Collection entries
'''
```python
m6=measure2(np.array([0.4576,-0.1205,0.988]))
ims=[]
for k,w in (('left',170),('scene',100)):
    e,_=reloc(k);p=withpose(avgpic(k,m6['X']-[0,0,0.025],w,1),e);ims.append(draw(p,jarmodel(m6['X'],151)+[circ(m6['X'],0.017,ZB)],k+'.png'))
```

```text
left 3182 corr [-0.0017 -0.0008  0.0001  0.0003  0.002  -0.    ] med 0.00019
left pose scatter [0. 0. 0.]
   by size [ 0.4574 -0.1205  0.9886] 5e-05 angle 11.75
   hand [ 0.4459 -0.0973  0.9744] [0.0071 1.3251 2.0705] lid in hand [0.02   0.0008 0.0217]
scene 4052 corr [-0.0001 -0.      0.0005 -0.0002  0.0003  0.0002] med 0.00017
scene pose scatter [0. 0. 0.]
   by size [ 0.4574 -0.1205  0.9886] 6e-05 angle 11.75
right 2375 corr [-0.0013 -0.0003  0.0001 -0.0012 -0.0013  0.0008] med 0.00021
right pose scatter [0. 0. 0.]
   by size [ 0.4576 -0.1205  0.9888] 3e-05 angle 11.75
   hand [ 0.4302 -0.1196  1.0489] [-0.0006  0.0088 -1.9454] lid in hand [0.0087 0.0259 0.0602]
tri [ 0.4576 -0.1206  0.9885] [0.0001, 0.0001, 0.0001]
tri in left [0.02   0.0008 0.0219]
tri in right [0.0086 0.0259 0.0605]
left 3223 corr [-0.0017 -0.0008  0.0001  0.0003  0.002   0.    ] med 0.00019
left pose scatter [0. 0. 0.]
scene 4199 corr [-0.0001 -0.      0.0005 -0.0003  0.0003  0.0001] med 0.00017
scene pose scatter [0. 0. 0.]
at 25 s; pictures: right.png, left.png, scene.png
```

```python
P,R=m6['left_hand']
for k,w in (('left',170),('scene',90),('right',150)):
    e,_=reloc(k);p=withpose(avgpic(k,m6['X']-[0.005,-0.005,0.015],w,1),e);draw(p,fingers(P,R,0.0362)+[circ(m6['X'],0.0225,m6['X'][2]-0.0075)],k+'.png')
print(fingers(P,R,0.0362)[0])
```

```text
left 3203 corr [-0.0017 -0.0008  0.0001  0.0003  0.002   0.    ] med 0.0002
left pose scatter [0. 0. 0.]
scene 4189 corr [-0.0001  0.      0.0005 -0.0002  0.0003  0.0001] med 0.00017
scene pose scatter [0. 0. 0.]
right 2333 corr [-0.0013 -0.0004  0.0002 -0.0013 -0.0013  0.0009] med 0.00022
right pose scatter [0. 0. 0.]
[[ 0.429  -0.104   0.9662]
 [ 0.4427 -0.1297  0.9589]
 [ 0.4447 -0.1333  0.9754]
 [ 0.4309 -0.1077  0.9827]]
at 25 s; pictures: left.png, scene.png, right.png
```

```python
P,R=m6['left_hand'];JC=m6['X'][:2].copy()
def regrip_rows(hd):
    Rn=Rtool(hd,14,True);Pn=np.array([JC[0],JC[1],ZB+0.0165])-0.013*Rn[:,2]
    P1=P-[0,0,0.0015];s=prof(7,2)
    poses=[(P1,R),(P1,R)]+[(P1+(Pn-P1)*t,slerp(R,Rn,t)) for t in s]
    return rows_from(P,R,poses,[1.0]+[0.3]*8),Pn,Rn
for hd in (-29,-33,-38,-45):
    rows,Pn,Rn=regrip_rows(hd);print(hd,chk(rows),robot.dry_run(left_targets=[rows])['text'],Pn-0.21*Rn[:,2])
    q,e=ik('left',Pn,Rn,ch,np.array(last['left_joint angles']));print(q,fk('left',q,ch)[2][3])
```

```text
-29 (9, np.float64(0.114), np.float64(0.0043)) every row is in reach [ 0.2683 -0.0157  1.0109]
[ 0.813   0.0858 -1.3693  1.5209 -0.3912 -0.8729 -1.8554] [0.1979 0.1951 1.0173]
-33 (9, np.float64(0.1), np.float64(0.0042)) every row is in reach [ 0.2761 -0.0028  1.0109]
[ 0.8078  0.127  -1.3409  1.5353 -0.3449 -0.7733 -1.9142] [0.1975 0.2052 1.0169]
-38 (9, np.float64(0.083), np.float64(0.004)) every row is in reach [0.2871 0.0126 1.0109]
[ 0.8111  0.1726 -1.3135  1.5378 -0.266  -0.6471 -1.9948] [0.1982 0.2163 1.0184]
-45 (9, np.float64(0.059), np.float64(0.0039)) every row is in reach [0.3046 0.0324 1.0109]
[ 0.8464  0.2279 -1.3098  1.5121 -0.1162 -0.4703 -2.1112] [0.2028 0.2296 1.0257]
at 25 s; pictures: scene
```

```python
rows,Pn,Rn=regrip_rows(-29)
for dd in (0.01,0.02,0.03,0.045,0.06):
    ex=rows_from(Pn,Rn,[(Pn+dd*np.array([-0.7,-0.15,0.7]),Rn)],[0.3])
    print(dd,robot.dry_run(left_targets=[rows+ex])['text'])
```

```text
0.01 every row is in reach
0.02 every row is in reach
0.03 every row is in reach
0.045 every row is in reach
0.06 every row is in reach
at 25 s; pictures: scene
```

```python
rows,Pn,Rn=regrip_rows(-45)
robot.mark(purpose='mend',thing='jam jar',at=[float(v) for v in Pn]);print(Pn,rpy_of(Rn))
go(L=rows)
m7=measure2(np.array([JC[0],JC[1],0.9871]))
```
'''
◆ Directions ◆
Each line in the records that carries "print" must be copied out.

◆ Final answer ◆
print(fingers(P,R,0.0362)[0])
    rows,Pn,Rn=regrip_rows(hd);print(hd,chk(rows),robot.dry_run(left_targets=[rows])['text'],Pn-0.21*Rn[:,2])
    q,e=ik('left',Pn,Rn,ch,np.array(last['left_joint angles']));print(q,fk('left',q,ch)[2][3])
    print(dd,robot.dry_run(left_targets=[rows+ex])['text'])
robot.mark(purpose='mend',thing='jam jar',at=[float(v) for v in Pn]);print(Pn,rpy_of(Rn))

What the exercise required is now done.